Unless I missed it, no female artist has been given monographic (i.e. dedicated gallery or grouping) treatment in the Modern Wing in the way that Robert Ryman, Bruce Nauman, Robert Gober, Kerry James Marshall, Mel Bochner, Constantin Brancusi and several others have. The closest was Eva Hesse sharing a gallery with Richard Serra in the Contemporary galleries (There are two sculptures and a drawing by Hesse here).
Women fare better on the post-1960, Contemporary side of things, as would be expected. Works by Mary Heilman, Ellen Gallagher, Sherrie Levine, Marlene Dumas, Cindy Sherman, Sue Williams, Cady Noland and Barbara Kruger hang in proximity to one another. In a gallery of contemporary paintings, there’s one work each by Margherita Manzelli and Lisa Yuskavage. Elsewhere in the Contemporary galleries, there’s a Vija Celmins near Sylvia Plimack Mangold’s In Memory of My Father, an Agnes Martin and a Hanne Darboven (I actually missed the Darboven myself, but Lisa Dorrin mentioned it in the podcast and its listed as being on view on the AIC’s collections page).
The first floor photography gallery has another largish cluster of female artists, including works by Jeanne Dunning, Barbara Kruger, Liz Deschenes (2 works, including one that’s part of Gaylen Gerber’s piece), Rineke Dijkstra, Zoe Leonard, Diane Arbus, and Patty Carroll (also part of Gerber’s piece).
That’s my tally of female artists currently on view the Modern Wing. (Though I tried to be meticulous, I might have missed one or two works–please let me know if I did). So, you know, overall not great, but not completely dismal either. Their representation of women artists in the pre-1960 Modern & European gallery needs beefing up, but the great thing about permanent collection hangings is that they can always be altered and revised, along with the stories they tell.
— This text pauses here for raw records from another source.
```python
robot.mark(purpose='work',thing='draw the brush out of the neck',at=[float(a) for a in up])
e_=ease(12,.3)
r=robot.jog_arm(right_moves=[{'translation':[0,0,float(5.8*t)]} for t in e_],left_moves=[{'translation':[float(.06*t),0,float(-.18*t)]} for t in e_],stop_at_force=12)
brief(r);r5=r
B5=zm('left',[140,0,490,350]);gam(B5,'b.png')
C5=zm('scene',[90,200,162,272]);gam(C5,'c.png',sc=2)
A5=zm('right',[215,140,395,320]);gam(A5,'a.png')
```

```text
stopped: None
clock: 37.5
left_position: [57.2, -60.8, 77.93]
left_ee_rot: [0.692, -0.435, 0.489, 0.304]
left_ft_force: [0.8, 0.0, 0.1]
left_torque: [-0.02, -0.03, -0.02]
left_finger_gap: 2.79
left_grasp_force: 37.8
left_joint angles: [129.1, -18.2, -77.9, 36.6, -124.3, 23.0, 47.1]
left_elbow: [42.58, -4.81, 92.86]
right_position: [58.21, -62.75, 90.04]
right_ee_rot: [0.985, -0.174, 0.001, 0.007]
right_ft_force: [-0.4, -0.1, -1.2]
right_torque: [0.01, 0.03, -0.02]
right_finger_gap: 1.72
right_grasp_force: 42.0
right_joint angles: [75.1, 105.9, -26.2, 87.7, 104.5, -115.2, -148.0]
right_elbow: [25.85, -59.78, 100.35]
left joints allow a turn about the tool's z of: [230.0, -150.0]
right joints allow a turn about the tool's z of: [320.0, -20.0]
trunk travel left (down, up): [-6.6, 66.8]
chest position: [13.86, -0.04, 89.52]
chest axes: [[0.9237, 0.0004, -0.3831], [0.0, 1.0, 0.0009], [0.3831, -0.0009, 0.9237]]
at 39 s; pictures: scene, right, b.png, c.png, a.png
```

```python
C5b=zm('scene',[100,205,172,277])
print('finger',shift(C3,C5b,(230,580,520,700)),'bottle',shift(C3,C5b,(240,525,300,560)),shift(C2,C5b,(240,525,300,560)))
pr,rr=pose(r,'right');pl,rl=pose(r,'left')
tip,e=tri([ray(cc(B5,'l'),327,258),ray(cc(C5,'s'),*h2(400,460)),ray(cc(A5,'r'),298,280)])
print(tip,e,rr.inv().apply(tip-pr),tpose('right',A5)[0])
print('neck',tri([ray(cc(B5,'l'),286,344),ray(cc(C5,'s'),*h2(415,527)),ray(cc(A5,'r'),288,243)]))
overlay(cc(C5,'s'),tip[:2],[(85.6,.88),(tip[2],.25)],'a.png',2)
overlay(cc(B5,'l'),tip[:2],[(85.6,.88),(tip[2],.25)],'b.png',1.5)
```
But the question that’s really on my mind is this one: how much is “good enough?” Do male/female ratios always need to be close to 50/50 to get it right, or can the impact of female artists be measured in other ways, for example in the space and overall presence a female artist’s work is given in a gallery installation (a la the juxtaposition of Hesse and Serra)?
I’m curious about what readers here think about “the female issue” when it comes to permanent collections, in Chicago particularly. I’m especially interested in what female art students (if there are any reading this) may have to say – are you thinking about male/female ratios when you cruise the Modern Wing? Does it bother you that so few women appear in the pre-1960s galleries, or do you derive satisfaction from their collection in other ways?
Feel free to discuss your experiences at the MCA as well.